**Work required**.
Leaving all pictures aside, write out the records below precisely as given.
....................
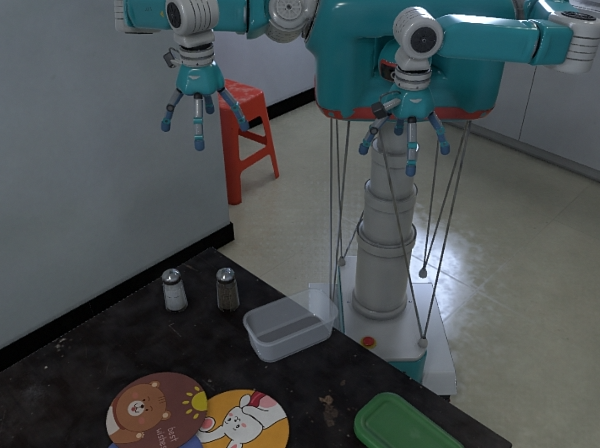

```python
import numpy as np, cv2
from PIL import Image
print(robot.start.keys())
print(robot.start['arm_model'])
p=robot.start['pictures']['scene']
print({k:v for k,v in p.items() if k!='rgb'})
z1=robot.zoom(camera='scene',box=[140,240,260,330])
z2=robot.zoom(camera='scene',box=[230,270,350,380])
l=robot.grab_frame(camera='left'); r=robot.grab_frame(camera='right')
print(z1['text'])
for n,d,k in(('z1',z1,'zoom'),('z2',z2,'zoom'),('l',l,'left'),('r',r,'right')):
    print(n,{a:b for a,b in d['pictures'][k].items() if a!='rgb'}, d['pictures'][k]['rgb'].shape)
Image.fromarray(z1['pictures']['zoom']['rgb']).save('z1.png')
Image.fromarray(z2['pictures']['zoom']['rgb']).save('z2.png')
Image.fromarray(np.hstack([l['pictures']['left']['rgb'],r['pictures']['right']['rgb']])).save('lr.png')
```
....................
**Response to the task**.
```python
import numpy as np, cv2
from PIL import Image
print(robot.start.keys())
print(robot.start['arm_model'])
p=robot.start['pictures']['scene']
print({k:v for k,v in p.items() if k!='rgb'})
z1=robot.zoom(camera='scene',box=[140,240,260,330])
z2=robot.zoom(camera='scene',box=[230,270,350,380])
l=robot.grab_frame(camera='left'); r=robot.grab_frame(camera='right')
print(z1['text'])
for n,d,k in(('z1',z1,'zoom'),('z2',z2,'zoom'),('l',l,'left'),('r',r,'right')):
    print(n,{a:b for a,b in d['pictures'][k].items() if a!='rgb'}, d['pictures'][k]['rgb'].shape)
Image.fromarray(z1['pictures']['zoom']['rgb']).save('z1.png')
Image.fromarray(z2['pictures']['zoom']['rgb']).save('z2.png')
Image.fromarray(np.hstack([l['pictures']['left']['rgb'],r['pictures']['right']['rgb']])).save('lr.png')
```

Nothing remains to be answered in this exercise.